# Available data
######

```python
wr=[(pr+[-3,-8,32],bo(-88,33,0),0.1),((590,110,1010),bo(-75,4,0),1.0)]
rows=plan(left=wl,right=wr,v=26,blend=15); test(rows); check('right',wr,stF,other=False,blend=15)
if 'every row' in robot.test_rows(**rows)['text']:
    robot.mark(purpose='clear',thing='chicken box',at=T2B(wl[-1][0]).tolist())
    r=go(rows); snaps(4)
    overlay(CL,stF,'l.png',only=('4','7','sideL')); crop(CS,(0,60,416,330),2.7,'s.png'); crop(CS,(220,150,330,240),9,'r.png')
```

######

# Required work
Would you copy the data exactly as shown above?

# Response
```python
wr=[(pr+[-3,-8,32],bo(-88,33,0),0.1),((590,110,1010),bo(-75,4,0),1.0)]
rows=plan(left=wl,right=wr,v=26,blend=15); test(rows); check('right',wr,stF,other=False,blend=15)
if 'every row' in robot.test_rows(**rows)['text']:
    robot.mark(purpose='clear',thing='chicken box',at=T2B(wl[-1][0]).tolist())
    r=go(rows); snaps(4)
    overlay(CL,stF,'l.png',only=('4','7','sideL')); crop(CS,(0,60,416,330),2.7,'s.png'); crop(CS,(220,150,330,240),9,'r.png')
```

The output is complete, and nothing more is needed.